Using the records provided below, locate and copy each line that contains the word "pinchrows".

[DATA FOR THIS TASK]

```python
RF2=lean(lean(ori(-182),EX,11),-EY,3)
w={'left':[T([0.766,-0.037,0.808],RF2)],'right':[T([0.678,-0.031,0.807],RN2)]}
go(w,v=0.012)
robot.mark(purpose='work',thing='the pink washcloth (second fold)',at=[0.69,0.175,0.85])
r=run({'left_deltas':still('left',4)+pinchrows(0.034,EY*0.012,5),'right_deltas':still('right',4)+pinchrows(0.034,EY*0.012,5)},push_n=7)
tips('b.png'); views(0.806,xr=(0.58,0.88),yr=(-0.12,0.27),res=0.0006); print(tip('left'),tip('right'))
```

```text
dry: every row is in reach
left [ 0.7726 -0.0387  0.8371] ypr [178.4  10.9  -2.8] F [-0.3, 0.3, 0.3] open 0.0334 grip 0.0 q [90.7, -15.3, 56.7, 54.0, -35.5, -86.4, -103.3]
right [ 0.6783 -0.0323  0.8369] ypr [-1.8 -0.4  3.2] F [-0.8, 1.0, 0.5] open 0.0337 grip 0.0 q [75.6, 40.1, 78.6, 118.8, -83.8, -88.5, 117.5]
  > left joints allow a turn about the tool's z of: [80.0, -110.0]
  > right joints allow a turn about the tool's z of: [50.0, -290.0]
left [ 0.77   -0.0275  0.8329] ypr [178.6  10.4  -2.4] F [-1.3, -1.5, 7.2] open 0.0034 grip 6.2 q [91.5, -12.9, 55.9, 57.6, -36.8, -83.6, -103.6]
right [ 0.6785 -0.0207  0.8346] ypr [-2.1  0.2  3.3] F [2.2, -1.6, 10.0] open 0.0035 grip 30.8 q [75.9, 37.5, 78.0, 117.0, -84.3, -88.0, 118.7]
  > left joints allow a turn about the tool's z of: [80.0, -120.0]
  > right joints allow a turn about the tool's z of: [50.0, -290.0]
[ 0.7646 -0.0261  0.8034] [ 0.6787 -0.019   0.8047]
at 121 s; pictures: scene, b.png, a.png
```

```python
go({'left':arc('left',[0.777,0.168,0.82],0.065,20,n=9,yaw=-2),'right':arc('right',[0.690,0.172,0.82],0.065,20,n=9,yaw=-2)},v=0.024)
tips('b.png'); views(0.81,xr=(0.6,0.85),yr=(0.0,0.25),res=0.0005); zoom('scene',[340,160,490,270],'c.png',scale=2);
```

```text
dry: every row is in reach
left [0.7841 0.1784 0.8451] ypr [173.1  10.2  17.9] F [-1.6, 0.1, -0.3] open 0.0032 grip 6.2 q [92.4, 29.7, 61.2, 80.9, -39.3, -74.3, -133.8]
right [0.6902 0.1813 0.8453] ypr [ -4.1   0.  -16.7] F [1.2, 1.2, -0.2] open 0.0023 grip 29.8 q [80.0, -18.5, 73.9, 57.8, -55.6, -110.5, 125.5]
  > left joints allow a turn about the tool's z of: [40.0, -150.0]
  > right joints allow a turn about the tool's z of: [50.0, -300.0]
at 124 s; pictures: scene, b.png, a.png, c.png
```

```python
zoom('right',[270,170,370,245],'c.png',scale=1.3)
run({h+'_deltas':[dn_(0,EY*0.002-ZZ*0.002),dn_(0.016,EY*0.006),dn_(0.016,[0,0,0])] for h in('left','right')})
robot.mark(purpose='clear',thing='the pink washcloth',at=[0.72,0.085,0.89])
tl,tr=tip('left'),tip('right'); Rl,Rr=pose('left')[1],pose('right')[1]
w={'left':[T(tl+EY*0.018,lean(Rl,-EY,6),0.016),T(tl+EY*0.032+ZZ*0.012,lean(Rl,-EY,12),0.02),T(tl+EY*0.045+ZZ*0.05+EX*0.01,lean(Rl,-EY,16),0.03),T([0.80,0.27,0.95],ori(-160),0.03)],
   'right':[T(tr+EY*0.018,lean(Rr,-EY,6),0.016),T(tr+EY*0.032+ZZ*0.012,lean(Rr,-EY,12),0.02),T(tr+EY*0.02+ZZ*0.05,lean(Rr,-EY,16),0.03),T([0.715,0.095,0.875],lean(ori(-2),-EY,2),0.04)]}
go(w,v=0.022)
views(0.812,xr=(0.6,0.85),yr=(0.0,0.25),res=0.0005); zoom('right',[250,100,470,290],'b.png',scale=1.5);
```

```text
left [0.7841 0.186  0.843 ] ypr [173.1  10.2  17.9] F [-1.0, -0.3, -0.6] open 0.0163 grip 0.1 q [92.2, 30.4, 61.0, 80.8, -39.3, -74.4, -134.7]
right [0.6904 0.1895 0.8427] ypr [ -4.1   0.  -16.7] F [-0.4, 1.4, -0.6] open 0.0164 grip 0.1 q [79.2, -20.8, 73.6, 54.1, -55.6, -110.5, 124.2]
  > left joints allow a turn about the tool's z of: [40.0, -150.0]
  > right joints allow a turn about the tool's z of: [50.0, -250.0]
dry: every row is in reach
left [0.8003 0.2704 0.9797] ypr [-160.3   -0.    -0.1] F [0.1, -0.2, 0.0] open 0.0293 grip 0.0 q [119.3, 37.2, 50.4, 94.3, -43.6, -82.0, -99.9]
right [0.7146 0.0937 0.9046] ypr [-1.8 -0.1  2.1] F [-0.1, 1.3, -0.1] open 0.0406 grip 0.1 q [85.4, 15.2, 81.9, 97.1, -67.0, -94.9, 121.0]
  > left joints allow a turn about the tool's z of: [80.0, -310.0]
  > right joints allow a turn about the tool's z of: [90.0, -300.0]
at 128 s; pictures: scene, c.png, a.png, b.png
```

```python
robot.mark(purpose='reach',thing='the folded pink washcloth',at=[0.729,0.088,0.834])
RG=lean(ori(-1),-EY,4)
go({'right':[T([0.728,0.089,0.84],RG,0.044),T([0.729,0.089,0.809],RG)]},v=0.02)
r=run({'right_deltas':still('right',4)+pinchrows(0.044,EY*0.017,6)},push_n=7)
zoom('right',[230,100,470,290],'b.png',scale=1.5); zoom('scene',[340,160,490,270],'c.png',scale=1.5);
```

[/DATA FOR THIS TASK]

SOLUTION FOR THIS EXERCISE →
r=run({'left_deltas':still('left',4)+pinchrows(0.034,EY*0.012,5),'right_deltas':still('right',4)+pinchrows(0.034,EY*0.012,5)},push_n=7)
r=run({'right_deltas':still('right',4)+pinchrows(0.044,EY*0.017,6)},push_n=7)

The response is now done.